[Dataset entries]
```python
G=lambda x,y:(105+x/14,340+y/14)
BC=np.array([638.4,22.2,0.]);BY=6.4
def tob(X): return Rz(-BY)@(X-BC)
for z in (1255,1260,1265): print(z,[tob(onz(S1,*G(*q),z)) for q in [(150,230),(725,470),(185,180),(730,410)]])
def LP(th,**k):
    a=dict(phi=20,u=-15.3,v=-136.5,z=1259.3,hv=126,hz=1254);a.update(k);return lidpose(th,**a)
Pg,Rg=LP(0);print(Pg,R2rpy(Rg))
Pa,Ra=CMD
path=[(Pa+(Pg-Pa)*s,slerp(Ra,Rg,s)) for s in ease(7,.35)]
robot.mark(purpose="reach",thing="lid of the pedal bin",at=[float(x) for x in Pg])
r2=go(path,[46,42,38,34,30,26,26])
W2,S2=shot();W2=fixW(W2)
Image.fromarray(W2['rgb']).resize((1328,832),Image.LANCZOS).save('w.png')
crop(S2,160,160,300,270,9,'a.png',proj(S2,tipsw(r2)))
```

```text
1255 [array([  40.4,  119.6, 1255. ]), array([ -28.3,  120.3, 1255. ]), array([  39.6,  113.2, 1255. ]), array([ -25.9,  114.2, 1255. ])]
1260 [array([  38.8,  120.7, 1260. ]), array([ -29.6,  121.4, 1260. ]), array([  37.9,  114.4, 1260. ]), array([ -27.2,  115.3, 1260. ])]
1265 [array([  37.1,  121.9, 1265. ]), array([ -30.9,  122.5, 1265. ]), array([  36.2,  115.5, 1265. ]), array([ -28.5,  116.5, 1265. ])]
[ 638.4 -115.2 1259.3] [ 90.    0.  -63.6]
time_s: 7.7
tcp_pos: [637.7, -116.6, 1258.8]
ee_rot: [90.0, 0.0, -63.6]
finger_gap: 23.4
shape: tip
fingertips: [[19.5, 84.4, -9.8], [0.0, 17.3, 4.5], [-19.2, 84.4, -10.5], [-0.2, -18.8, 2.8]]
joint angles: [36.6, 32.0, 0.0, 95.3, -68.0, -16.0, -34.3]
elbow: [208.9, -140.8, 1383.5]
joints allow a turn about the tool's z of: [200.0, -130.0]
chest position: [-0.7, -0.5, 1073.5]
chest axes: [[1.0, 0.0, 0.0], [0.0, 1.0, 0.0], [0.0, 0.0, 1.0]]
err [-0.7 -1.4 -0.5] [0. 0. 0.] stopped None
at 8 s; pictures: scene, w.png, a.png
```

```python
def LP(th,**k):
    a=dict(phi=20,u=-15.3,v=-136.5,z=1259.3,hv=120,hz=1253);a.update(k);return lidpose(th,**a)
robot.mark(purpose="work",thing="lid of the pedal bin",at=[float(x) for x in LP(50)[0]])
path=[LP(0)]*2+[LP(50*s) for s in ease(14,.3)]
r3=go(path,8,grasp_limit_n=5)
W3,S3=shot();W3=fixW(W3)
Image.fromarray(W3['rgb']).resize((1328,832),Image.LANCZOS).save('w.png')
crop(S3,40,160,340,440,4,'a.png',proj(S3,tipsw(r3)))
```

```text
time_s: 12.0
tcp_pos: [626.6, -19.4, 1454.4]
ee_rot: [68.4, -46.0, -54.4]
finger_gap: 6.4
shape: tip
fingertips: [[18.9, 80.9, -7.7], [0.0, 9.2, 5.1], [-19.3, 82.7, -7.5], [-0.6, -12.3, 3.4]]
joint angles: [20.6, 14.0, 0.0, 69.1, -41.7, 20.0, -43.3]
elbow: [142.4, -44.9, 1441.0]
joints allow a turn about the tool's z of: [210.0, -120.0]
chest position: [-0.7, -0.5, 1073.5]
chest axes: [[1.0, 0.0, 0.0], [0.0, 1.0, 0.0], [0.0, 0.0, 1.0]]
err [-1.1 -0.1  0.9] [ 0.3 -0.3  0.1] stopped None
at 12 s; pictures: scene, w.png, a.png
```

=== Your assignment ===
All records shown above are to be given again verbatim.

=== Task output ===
```python
G=lambda x,y:(105+x/14,340+y/14)
BC=np.array([638.4,22.2,0.]);BY=6.4
def tob(X): return Rz(-BY)@(X-BC)
for z in (1255,1260,1265): print(z,[tob(onz(S1,*G(*q),z)) for q in [(150,230),(725,470),(185,180),(730,410)]])
def LP(th,**k):
    a=dict(phi=20,u=-15.3,v=-136.5,z=1259.3,hv=126,hz=1254);a.update(k);return lidpose(th,**a)
Pg,Rg=LP(0);print(Pg,R2rpy(Rg))
Pa,Ra=CMD
path=[(Pa+(Pg-Pa)*s,slerp(Ra,Rg,s)) for s in ease(7,.35)]
robot.mark(purpose="reach",thing="lid of the pedal bin",at=[float(x) for x in Pg])
r2=go(path,[46,42,38,34,30,26,26])
W2,S2=shot();W2=fixW(W2)
Image.fromarray(W2['rgb']).resize((1328,832),Image.LANCZOS).save('w.png')
crop(S2,160,160,300,270,9,'a.png',proj(S2,tipsw(r2)))
```

```text
1255 [array([  40.4,  119.6, 1255. ]), array([ -28.3,  120.3, 1255. ]), array([  39.6,  113.2, 1255. ]), array([ -25.9,  114.2, 1255. ])]
1260 [array([  38.8,  120.7, 1260. ]), array([ -29.6,  121.4, 1260. ]), array([  37.9,  114.4, 1260. ]), array([ -27.2,  115.3, 1260. ])]
1265 [array([  37.1,  121.9, 1265. ]), array([ -30.9,  122.5, 1265. ]), array([  36.2,  115.5, 1265. ]), array([ -28.5,  116.5, 1265. ])]
[ 638.4 -115.2 1259.3] [ 90.    0.  -63.6]
time_s: 7.7
tcp_pos: [637.7, -116.6, 1258.8]
ee_rot: [90.0, 0.0, -63.6]
finger_gap: 23.4
shape: tip
fingertips: [[19.5, 84.4, -9.8], [0.0, 17.3, 4.5], [-19.2, 84.4, -10.5], [-0.2, -18.8, 2.8]]
joint angles: [36.6, 32.0, 0.0, 95.3, -68.0, -16.0, -34.3]
elbow: [208.9, -140.8, 1383.5]
joints allow a turn about the tool's z of: [200.0, -130.0]
chest position: [-0.7, -0.5, 1073.5]
chest axes: [[1.0, 0.0, 0.0], [0.0, 1.0, 0.0], [0.0, 0.0, 1.0]]
err [-0.7 -1.4 -0.5] [0. 0. 0.] stopped None
at 8 s; pictures: scene, w.png, a.png
```

```python
def LP(th,**k):
    a=dict(phi=20,u=-15.3,v=-136.5,z=1259.3,hv=120,hz=1253);a.update(k);return lidpose(th,**a)
robot.mark(purpose="work",thing="lid of the pedal bin",at=[float(x) for x in LP(50)[0]])
path=[LP(0)]*2+[LP(50*s) for s in ease(14,.3)]
r3=go(path,8,grasp_limit_n=5)
W3,S3=shot();W3=fixW(W3)
Image.fromarray(W3['rgb']).resize((1328,832),Image.LANCZOS).save('w.png')
crop(S3,40,160,340,440,4,'a.png',proj(S3,tipsw(r3)))
```

```text
time_s: 12.0
tcp_pos: [626.6, -19.4, 1454.4]
ee_rot: [68.4, -46.0, -54.4]
finger_gap: 6.4
shape: tip
fingertips: [[18.9, 80.9, -7.7], [0.0, 9.2, 5.1], [-19.3, 82.7, -7.5], [-0.6, -12.3, 3.4]]
joint angles: [20.6, 14.0, 0.0, 69.1, -41.7, 20.0, -43.3]
elbow: [142.4, -44.9, 1441.0]
joints allow a turn about the tool's z of: [210.0, -120.0]
chest position: [-0.7, -0.5, 1073.5]
chest axes: [[1.0, 0.0, 0.0], [0.0, 1.0, 0.0], [0.0, 0.0, 1.0]]
err [-1.1 -0.1  0.9] [ 0.3 -0.3  0.1] stopped None
at 12 s; pictures: scene, w.png, a.png
```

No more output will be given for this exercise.